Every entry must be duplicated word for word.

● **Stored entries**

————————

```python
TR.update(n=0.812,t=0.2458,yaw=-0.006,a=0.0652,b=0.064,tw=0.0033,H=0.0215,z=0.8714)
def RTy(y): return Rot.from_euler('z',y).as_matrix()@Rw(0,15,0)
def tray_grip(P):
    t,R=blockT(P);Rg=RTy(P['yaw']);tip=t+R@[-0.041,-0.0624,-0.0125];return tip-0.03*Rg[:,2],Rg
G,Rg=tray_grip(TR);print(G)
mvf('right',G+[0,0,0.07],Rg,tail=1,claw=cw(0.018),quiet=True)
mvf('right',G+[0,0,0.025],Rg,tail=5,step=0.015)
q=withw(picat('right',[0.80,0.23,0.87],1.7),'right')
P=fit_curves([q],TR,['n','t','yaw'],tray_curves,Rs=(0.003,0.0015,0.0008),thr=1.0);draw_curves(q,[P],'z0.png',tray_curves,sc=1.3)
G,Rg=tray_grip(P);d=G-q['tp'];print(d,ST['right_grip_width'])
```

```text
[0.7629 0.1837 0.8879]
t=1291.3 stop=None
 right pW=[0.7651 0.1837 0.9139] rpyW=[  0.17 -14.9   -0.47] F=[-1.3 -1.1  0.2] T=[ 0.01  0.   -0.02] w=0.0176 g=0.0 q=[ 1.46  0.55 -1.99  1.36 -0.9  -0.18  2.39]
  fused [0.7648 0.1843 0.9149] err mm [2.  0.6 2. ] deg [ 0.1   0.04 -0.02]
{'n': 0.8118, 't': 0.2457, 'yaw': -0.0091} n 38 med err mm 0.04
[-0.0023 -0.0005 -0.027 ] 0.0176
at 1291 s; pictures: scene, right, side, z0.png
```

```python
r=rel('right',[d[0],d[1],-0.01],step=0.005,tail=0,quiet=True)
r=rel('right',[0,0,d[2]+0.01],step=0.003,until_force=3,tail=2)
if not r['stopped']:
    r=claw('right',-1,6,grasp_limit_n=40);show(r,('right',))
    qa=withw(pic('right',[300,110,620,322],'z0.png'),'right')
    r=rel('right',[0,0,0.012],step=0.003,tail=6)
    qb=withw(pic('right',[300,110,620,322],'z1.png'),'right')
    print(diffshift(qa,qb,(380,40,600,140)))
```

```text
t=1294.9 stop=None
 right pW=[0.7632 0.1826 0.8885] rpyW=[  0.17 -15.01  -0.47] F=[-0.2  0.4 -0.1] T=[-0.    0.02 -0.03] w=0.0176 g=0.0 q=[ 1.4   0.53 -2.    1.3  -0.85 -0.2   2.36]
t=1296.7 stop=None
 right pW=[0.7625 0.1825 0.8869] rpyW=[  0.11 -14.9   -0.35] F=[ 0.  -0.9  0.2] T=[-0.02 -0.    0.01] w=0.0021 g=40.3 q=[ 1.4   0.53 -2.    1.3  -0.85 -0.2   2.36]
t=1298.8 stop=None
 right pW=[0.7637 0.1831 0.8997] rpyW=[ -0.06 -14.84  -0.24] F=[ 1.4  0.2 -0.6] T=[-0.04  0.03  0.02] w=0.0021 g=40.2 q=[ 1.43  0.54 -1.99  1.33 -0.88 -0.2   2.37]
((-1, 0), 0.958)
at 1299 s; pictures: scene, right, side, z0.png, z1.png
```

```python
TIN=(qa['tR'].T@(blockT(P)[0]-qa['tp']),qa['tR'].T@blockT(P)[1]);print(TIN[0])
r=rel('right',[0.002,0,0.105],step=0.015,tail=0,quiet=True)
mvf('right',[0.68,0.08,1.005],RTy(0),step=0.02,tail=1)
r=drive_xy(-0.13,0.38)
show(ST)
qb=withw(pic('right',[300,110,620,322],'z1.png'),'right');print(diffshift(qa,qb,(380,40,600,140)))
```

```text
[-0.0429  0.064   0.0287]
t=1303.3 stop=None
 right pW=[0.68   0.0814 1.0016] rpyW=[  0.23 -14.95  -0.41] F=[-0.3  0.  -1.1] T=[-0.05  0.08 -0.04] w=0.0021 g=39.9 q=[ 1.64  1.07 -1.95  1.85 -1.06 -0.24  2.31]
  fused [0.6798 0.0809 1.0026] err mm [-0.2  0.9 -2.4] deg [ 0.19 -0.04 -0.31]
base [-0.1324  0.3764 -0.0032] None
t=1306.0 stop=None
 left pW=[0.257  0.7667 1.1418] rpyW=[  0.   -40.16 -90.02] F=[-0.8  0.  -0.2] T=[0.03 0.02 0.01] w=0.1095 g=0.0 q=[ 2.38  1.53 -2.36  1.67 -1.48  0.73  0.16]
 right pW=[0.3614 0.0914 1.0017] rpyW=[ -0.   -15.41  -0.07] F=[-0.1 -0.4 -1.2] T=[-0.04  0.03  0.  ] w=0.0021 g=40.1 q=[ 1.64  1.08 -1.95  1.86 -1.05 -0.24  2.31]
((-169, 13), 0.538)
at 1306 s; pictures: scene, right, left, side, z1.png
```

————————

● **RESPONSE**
```python
TR.update(n=0.812,t=0.2458,yaw=-0.006,a=0.0652,b=0.064,tw=0.0033,H=0.0215,z=0.8714)
def RTy(y): return Rot.from_euler('z',y).as_matrix()@Rw(0,15,0)
def tray_grip(P):
    t,R=blockT(P);Rg=RTy(P['yaw']);tip=t+R@[-0.041,-0.0624,-0.0125];return tip-0.03*Rg[:,2],Rg
G,Rg=tray_grip(TR);print(G)
mvf('right',G+[0,0,0.07],Rg,tail=1,claw=cw(0.018),quiet=True)
mvf('right',G+[0,0,0.025],Rg,tail=5,step=0.015)
q=withw(picat('right',[0.80,0.23,0.87],1.7),'right')
P=fit_curves([q],TR,['n','t','yaw'],tray_curves,Rs=(0.003,0.0015,0.0008),thr=1.0);draw_curves(q,[P],'z0.png',tray_curves,sc=1.3)
G,Rg=tray_grip(P);d=G-q['tp'];print(d,ST['right_grip_width'])
```

```text
[0.7629 0.1837 0.8879]
t=1291.3 stop=None
 right pW=[0.7651 0.1837 0.9139] rpyW=[  0.17 -14.9   -0.47] F=[-1.3 -1.1  0.2] T=[ 0.01  0.   -0.02] w=0.0176 g=0.0 q=[ 1.46  0.55 -1.99  1.36 -0.9  -0.18  2.39]
  fused [0.7648 0.1843 0.9149] err mm [2.  0.6 2. ] deg [ 0.1   0.04 -0.02]
{'n': 0.8118, 't': 0.2457, 'yaw': -0.0091} n 38 med err mm 0.04
[-0.0023 -0.0005 -0.027 ] 0.0176
at 1291 s; pictures: scene, right, side, z0.png
```

```python
r=rel('right',[d[0],d[1],-0.01],step=0.005,tail=0,quiet=True)
r=rel('right',[0,0,d[2]+0.01],step=0.003,until_force=3,tail=2)
if not r['stopped']:
    r=claw('right',-1,6,grasp_limit_n=40);show(r,('right',))
    qa=withw(pic('right',[300,110,620,322],'z0.png'),'right')
    r=rel('right',[0,0,0.012],step=0.003,tail=6)
    qb=withw(pic('right',[300,110,620,322],'z1.png'),'right')
    print(diffshift(qa,qb,(380,40,600,140)))
```

```text
t=1294.9 stop=None
 right pW=[0.7632 0.1826 0.8885] rpyW=[  0.17 -15.01  -0.47] F=[-0.2  0.4 -0.1] T=[-0.    0.02 -0.03] w=0.0176 g=0.0 q=[ 1.4   0.53 -2.    1.3  -0.85 -0.2   2.36]
t=1296.7 stop=None
 right pW=[0.7625 0.1825 0.8869] rpyW=[  0.11 -14.9   -0.35] F=[ 0.  -0.9  0.2] T=[-0.02 -0.    0.01] w=0.0021 g=40.3 q=[ 1.4   0.53 -2.    1.3  -0.85 -0.2   2.36]
t=1298.8 stop=None
 right pW=[0.7637 0.1831 0.8997] rpyW=[ -0.06 -14.84  -0.24] F=[ 1.4  0.2 -0.6] T=[-0.04  0.03  0.02] w=0.0021 g=40.2 q=[ 1.43  0.54 -1.99  1.33 -0.88 -0.2   2.37]
((-1, 0), 0.958)
at 1299 s; pictures: scene, right, side, z0.png, z1.png
```

```python
TIN=(qa['tR'].T@(blockT(P)[0]-qa['tp']),qa['tR'].T@blockT(P)[1]);print(TIN[0])
r=rel('right',[0.002,0,0.105],step=0.015,tail=0,quiet=True)
mvf('right',[0.68,0.08,1.005],RTy(0),step=0.02,tail=1)
r=drive_xy(-0.13,0.38)
show(ST)
qb=withw(pic('right',[300,110,620,322],'z1.png'),'right');print(diffshift(qa,qb,(380,40,600,140)))
```

```text
[-0.0429  0.064   0.0287]
t=1303.3 stop=None
 right pW=[0.68   0.0814 1.0016] rpyW=[  0.23 -14.95  -0.41] F=[-0.3  0.  -1.1] T=[-0.05  0.08 -0.04] w=0.0021 g=39.9 q=[ 1.64  1.07 -1.95  1.85 -1.06 -0.24  2.31]
  fused [0.6798 0.0809 1.0026] err mm [-0.2  0.9 -2.4] deg [ 0.19 -0.04 -0.31]
base [-0.1324  0.3764 -0.0032] None
t=1306.0 stop=None
 left pW=[0.257  0.7667 1.1418] rpyW=[  0.   -40.16 -90.02] F=[-0.8  0.  -0.2] T=[0.03 0.02 0.01] w=0.1095 g=0.0 q=[ 2.38  1.53 -2.36  1.67 -1.48  0.73  0.16]
 right pW=[0.3614 0.0914 1.0017] rpyW=[ -0.   -15.41  -0.07] F=[-0.1 -0.4 -1.2] T=[-0.04  0.03  0.  ] w=0.0021 g=40.1 q=[ 1.64  1.08 -1.95  1.86 -1.05 -0.24  2.31]
((-169, 13), 0.538)
at 1306 s; pictures: scene, right, left, side, z1.png
```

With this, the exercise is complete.